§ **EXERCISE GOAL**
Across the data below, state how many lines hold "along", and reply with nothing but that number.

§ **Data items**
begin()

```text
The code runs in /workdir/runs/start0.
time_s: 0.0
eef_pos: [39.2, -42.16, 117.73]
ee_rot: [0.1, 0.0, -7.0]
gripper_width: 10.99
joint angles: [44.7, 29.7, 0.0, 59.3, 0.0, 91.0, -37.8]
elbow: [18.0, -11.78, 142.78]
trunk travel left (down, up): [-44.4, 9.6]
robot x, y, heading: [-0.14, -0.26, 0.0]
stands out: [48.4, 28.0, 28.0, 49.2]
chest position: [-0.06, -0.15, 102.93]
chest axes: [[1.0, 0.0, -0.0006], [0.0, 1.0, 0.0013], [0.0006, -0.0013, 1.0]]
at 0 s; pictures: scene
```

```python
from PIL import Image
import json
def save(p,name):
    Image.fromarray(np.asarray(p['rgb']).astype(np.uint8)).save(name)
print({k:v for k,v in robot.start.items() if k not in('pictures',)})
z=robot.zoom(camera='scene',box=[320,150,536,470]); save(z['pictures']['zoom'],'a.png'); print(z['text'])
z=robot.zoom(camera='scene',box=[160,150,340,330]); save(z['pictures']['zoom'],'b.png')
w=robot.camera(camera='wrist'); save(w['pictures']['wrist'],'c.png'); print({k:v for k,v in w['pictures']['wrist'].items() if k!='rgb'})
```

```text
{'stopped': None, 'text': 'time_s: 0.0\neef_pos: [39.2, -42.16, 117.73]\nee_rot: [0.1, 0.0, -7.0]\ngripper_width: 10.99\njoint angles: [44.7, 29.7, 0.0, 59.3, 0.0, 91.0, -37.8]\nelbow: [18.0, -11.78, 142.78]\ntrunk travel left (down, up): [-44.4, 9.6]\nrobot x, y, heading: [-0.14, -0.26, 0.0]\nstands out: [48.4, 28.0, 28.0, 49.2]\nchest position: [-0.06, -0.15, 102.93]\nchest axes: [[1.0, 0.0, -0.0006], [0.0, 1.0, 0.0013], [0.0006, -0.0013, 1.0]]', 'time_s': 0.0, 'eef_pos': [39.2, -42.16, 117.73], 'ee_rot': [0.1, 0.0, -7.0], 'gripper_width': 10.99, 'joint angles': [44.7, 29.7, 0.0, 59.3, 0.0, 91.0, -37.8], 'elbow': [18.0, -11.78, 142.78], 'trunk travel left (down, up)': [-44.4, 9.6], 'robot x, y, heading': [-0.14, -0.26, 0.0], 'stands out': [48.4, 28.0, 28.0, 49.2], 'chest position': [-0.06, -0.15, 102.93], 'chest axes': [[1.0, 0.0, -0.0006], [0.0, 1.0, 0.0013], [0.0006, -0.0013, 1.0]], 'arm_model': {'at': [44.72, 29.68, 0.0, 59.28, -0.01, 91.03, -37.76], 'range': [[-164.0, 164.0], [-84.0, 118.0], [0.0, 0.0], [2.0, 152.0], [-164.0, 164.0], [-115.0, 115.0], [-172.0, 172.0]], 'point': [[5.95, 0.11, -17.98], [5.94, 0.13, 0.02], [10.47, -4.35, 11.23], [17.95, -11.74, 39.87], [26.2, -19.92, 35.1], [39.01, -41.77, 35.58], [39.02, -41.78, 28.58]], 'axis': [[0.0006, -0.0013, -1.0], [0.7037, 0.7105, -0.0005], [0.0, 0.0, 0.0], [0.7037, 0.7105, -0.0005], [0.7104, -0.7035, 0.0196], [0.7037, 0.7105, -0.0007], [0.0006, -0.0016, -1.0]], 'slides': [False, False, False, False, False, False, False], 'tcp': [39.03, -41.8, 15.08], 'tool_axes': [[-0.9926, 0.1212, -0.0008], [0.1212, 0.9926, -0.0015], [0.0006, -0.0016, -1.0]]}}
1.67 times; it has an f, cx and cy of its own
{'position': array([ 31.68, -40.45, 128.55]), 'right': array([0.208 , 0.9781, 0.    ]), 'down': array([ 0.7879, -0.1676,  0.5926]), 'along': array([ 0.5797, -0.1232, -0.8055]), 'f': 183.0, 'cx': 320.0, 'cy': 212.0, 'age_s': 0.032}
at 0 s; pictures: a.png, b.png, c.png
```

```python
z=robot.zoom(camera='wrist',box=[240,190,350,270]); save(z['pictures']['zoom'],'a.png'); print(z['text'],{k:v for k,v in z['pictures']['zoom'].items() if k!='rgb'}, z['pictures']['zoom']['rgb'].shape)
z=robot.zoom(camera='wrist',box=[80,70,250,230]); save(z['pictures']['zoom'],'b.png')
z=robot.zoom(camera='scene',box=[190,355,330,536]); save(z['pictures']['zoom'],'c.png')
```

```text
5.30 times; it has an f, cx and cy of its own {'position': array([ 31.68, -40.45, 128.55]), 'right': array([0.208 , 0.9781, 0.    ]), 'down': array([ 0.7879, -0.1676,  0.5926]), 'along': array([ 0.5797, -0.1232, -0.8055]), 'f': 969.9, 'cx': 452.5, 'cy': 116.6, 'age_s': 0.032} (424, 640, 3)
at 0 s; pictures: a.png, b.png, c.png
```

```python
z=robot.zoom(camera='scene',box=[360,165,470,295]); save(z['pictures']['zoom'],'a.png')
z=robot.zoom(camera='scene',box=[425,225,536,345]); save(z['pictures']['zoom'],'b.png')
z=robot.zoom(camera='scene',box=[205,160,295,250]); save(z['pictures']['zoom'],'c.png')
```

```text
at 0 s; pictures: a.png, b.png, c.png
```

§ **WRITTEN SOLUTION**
2